Bagiku, tentu ini adalah kemewahan. Karena bukan sesuatu yang bisa ku nikmati setiap hari. Tetapi, buat Mahmud, perkara villa ini bukan sekadar kemewahan. Tidak seperti diriku yang langsung terkesima akan desain interior dan segala kemewahan yang ada di villa itu, perhatian Mahmud langsung tertuju pada kursi di ruang depan yang saat itu kududuki. Dia memegang kaki kursi, lalu menyusuri bagian demi bagian kursi itu dengan tangannya. Kemudian ia jongkok, dan melihat lebih dekat pada bagian sandaran kursi. Tentu saja aku penasaran. Lantas kuikuti juga arah pandangannya.   

Perhatiannya ternyata tertuju pada bahan anyaman sandaran kursi. Dia mengusap-usap bahan anyaman itu. “Terbuat dari plastik. Pasti buatan Cina,” katanya.

Saya tertawa mendengarkan perkataannya itu, karena kukira apa yang akan dikatakannya mengenai kursi itu adalah berkaitan dengan bentuknya yang mewah atau terlihat eksklusif. Tetapi dugaanku  ternyata meleset.

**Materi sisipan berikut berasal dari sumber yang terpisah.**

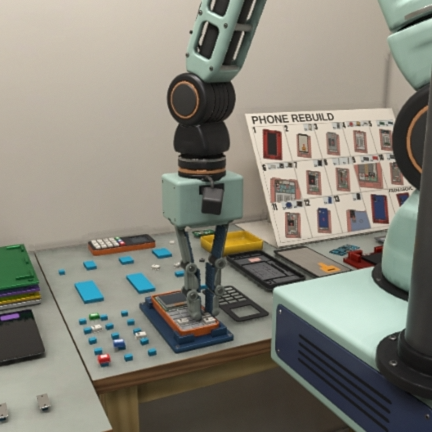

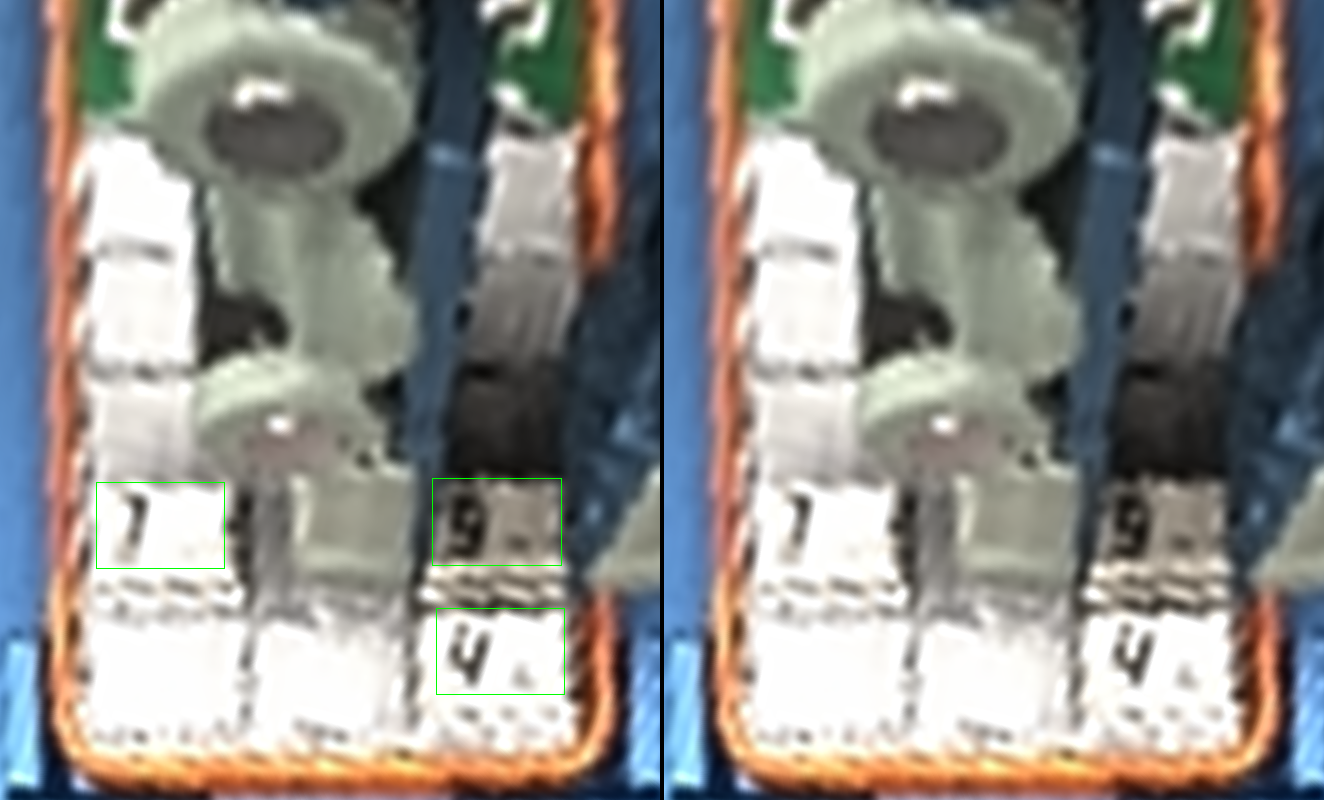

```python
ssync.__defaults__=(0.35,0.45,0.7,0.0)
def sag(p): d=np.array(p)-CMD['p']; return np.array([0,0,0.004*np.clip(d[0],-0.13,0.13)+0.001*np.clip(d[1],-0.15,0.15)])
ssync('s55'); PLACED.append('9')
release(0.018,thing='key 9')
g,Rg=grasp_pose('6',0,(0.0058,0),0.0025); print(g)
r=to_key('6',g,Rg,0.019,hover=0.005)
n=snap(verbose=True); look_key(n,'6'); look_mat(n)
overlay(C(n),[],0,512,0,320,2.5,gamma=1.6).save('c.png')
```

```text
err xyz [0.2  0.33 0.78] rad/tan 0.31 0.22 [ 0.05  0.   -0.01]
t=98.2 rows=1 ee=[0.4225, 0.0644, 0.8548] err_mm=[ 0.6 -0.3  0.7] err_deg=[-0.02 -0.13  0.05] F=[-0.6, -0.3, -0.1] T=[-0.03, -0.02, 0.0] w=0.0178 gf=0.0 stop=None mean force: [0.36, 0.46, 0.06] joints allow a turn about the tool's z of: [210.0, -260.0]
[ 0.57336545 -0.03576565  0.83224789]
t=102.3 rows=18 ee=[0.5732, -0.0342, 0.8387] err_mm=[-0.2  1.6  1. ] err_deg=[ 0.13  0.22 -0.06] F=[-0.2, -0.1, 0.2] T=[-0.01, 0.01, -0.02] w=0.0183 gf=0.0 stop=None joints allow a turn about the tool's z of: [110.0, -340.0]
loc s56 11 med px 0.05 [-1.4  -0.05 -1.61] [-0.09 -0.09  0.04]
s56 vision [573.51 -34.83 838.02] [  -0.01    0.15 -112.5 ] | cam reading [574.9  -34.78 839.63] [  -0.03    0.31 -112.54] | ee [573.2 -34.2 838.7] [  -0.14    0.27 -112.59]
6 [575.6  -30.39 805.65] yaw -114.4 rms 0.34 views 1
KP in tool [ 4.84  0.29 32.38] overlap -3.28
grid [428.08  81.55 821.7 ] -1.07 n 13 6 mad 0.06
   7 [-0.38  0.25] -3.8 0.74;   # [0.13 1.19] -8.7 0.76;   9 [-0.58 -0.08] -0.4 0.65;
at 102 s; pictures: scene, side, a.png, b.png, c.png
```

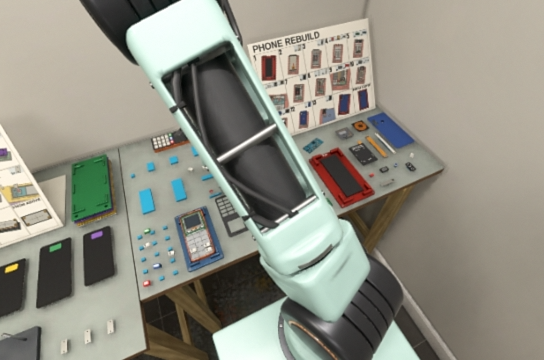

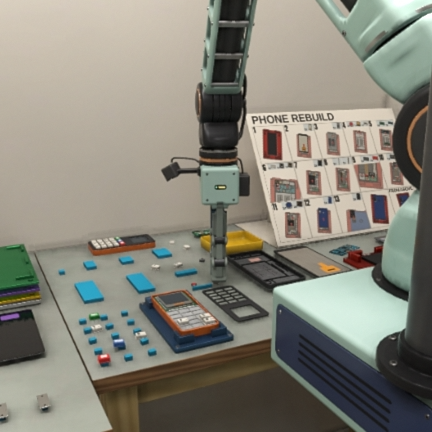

“Cina itu juara kalau masalah produk seperti ini. Membuat bahan furnitur seperti kursi ini dengan memakai bahan sintetis, kaya plastik. Kalau produk lokal, biasanya bahannya itu ‘kan anyaman rotan atau bambu,” katanya sambil mengelus-elus sandaran kursi yang kududuki.

Perbedaan bahan kursi antara Cina dan Indonesia itu pastinya membawa perbedaan juga kepada kualitas dan harga yang ditawarkannya. Dan khusus yang terakhir ini, harga yang ditawarkan, pikiran Mahmud terbang lebih tinggi.

“Dengan bahan seperti ini juga yang ngebuat industri lokal tumbang satu-persatu,” katanya lagi.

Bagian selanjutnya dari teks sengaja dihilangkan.